A infância solitária de McGregor se evidencia com esta palavra cruzada que ele faz

   Sobre os efeitos visuais, é incontestável sua qualidade. A computação gráfica é tão bem feita que não fica evidente alguns glitches como em "Marmaduke" e "Hop", este último que também tem um coelho como protagonista. Os efeitos práticos também são usados de uma forma incrível. Em algum momento são usados choques elétricos para criar humor, e estes resultam em duas piadas prontas envolvendo humor físico, mas estas são exageradas a ponto de se assemelhar à algo que o Tarantino escreveria.

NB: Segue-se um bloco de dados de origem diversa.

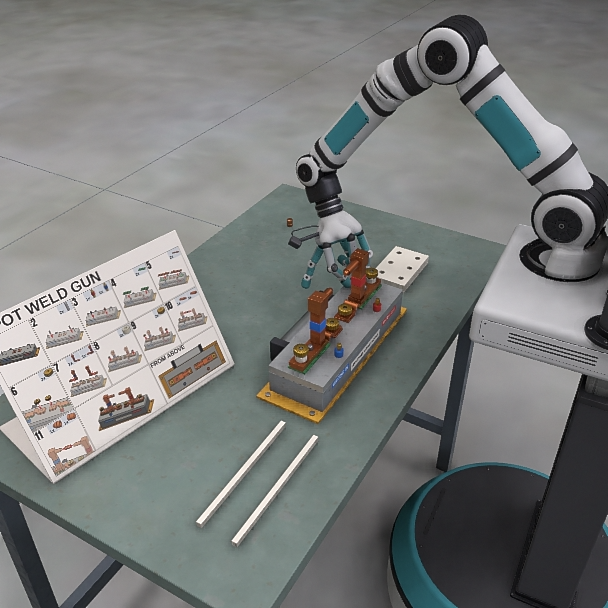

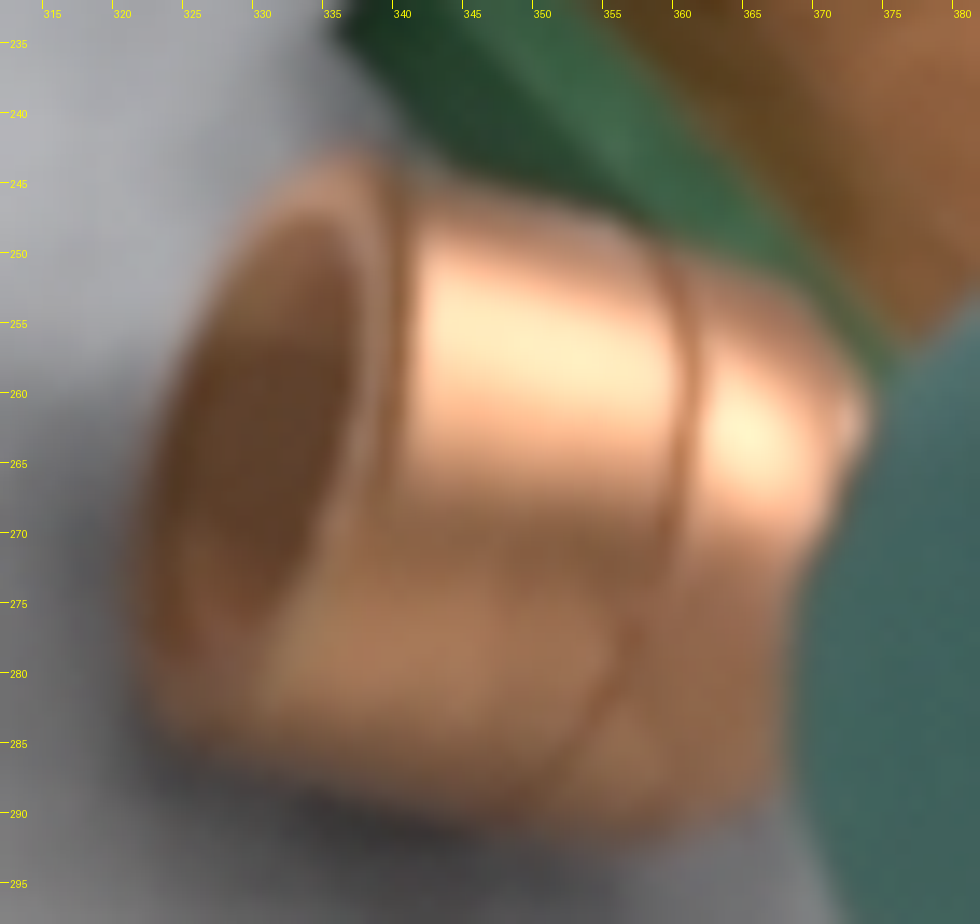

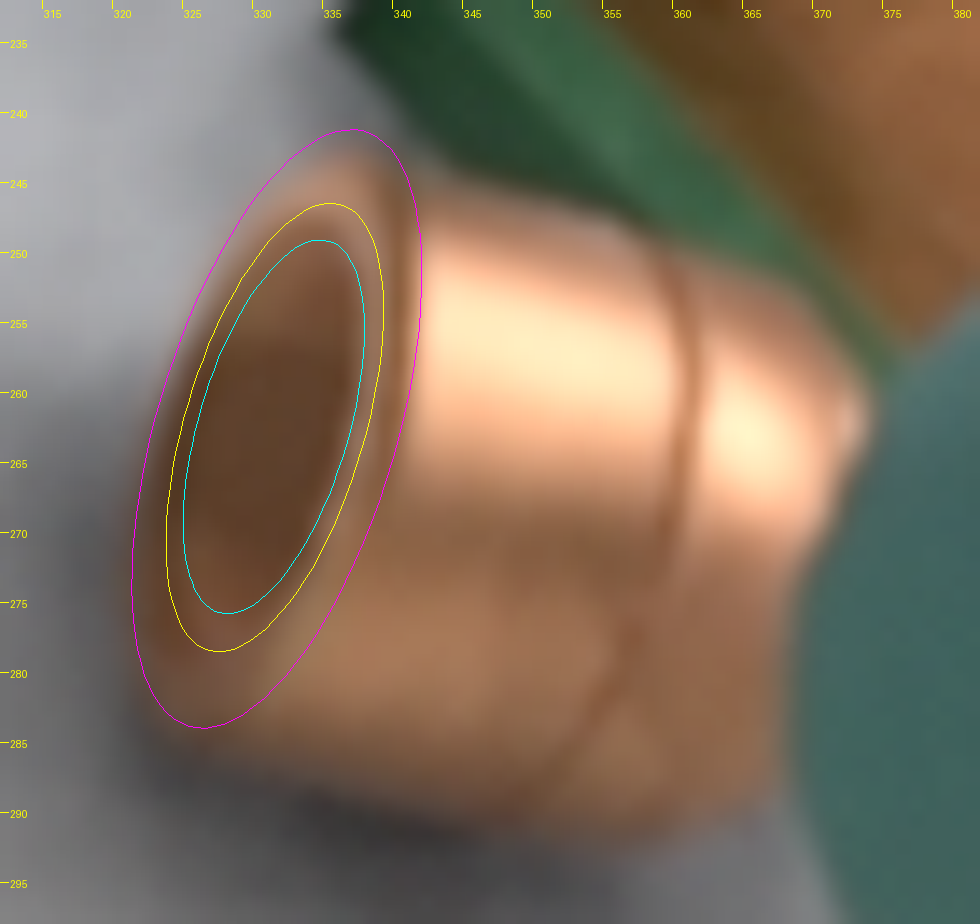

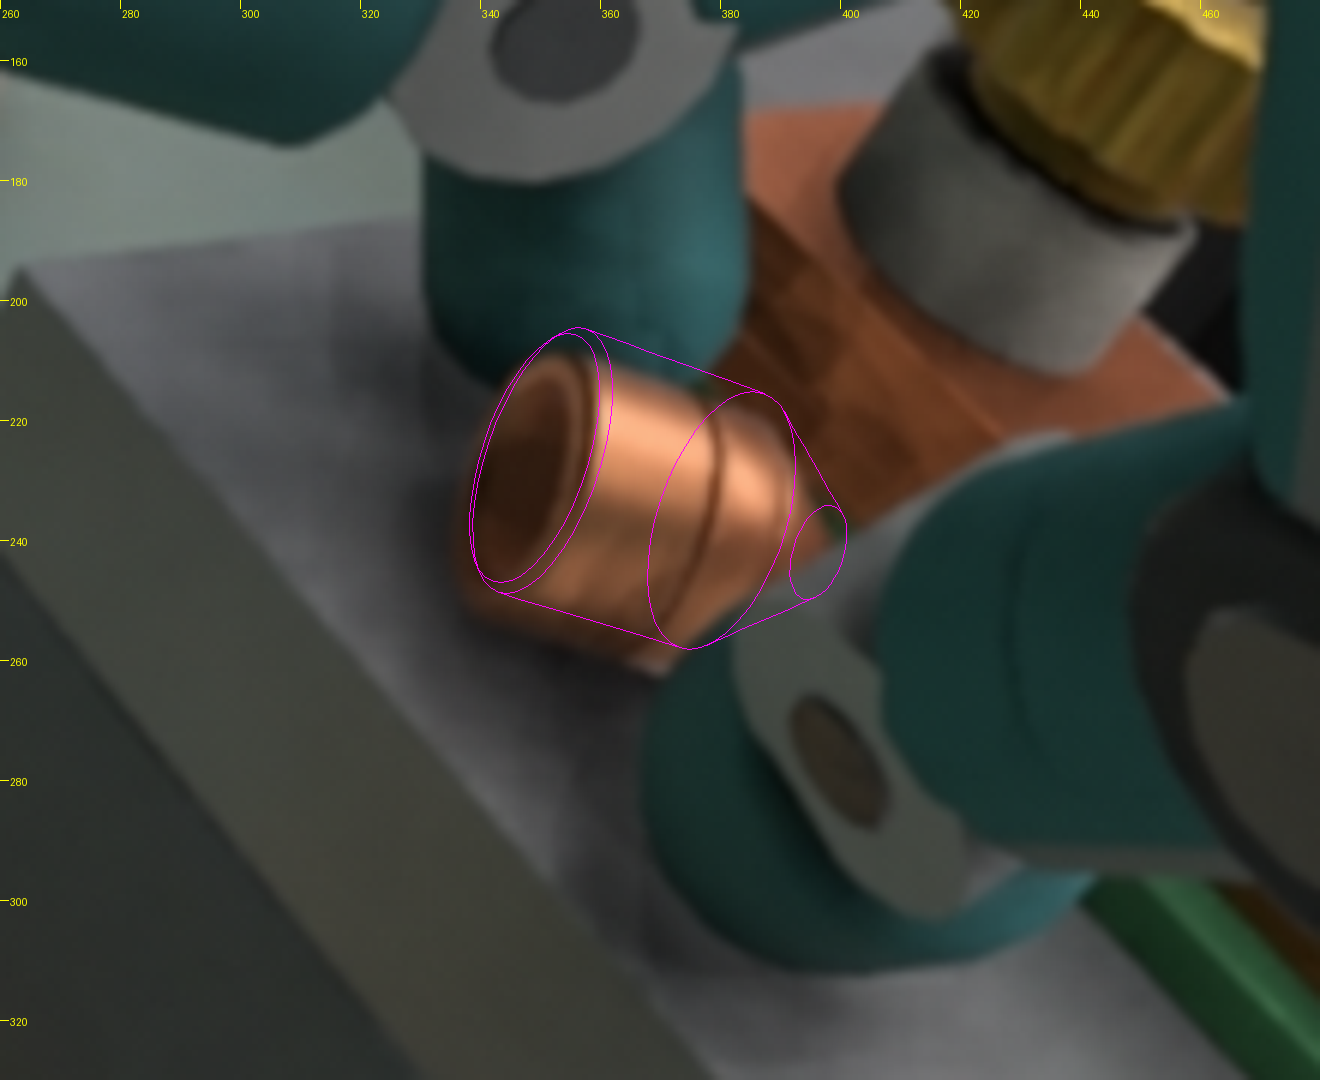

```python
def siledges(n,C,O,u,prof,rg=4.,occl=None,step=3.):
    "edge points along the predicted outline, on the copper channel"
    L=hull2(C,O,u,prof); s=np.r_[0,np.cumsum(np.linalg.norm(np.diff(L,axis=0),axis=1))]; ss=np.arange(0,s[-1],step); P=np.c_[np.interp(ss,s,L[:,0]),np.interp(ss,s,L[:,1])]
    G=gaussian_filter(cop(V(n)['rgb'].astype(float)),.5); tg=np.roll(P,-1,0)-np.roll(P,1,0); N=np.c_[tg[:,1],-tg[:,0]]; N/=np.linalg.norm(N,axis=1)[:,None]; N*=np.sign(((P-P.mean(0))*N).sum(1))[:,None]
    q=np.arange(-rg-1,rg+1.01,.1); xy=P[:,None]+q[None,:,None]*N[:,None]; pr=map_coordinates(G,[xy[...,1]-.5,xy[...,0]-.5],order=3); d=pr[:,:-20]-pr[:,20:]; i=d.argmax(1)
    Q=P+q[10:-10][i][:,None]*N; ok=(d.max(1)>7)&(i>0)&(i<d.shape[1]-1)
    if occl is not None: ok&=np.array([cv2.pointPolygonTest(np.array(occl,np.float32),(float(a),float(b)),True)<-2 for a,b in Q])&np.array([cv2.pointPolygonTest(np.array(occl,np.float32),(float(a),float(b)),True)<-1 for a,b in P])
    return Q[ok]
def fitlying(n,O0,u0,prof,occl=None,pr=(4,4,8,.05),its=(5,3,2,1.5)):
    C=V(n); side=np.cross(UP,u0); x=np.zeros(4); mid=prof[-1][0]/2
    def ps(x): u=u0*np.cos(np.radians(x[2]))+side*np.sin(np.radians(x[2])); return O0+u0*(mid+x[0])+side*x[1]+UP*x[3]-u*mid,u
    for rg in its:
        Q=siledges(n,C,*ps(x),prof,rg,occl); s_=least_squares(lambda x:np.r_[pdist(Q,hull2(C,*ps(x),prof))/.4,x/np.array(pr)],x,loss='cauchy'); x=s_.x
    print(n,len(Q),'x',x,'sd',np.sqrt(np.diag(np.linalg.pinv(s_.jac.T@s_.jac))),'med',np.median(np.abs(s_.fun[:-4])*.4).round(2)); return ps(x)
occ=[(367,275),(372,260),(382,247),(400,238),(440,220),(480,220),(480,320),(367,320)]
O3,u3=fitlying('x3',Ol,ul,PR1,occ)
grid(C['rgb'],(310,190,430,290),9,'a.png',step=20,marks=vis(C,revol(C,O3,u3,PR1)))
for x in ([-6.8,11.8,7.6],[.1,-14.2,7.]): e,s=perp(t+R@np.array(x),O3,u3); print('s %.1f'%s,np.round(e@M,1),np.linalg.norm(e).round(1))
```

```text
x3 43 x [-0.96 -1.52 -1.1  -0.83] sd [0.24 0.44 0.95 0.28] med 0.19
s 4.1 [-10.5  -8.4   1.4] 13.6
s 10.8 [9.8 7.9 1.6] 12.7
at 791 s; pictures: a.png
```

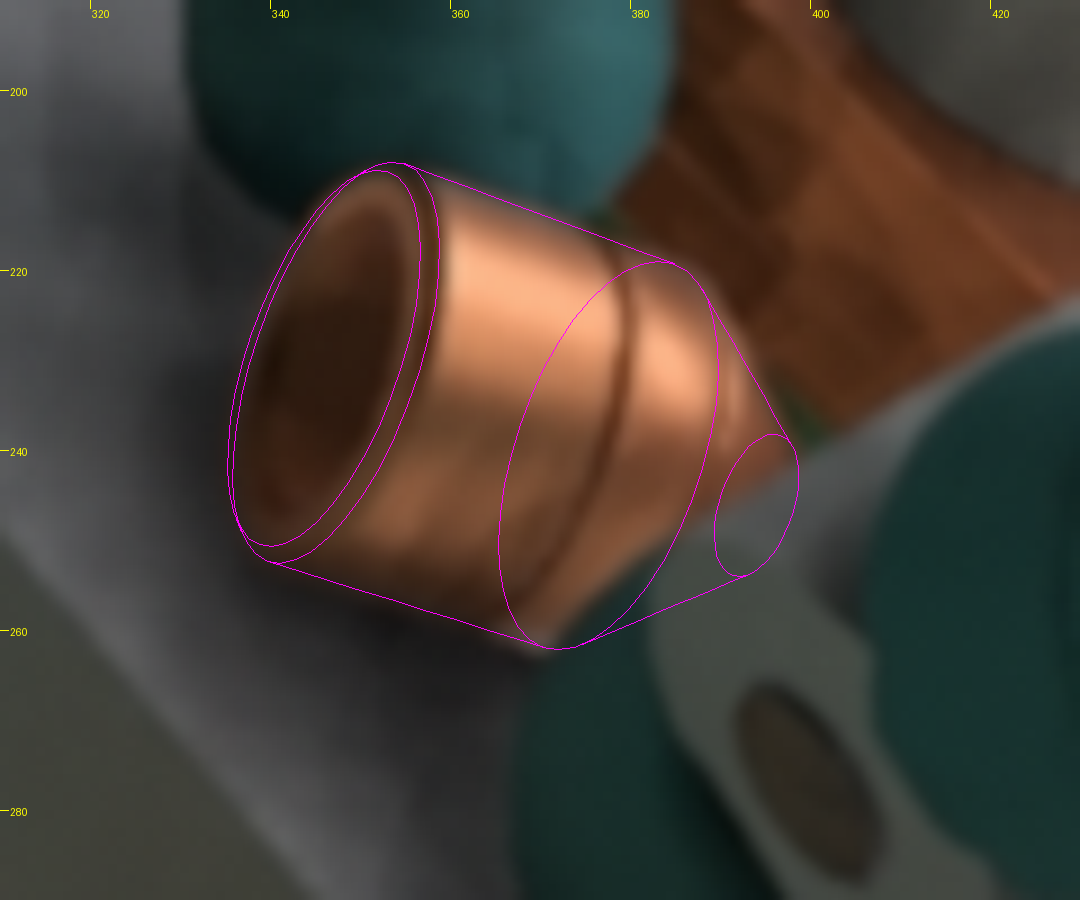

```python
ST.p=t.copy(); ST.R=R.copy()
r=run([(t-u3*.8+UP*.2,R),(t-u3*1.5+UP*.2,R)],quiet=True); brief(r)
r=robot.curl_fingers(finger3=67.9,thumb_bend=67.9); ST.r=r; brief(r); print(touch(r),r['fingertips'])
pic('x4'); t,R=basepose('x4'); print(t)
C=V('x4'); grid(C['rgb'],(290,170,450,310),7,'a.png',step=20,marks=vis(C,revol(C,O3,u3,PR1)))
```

   "Pedro Coelho" é aquele tipo de filme que tem como público alvo o infantil, mas que os adultos vão chorar de rir. Junto de "Paddington" são as duas melhores adaptações de obras clássicas da literatura infanto-juvenil inglesa e também as melhores comédias visuais dos últimos tempos. A Sony não só conseguiu se redimir do fracasso que foi "Emoji - O Filme", mas conseguiu se inovar. O longa poderia ser perfeito se não fosse por uma narração desnecessária, uma piada que se repete excessivamente e o uso exagerado de músicas pop em momentos aleatórios (um erro que a Sony insiste já há muito tempo em suas animações). Ainda assim, este já se consolidou como o filme mais divertido do ano e o melhor longa da carreira de Gluck, sendo superior até mesmo do que "A Mentira". 9.3/10. Assistam este filme legendado se puderem, pois algumas ótimas piadas se perderão na dublagem. Isso sem falar das referências à "Revolução dos Bichos", que possivelmente serão eufemizadas.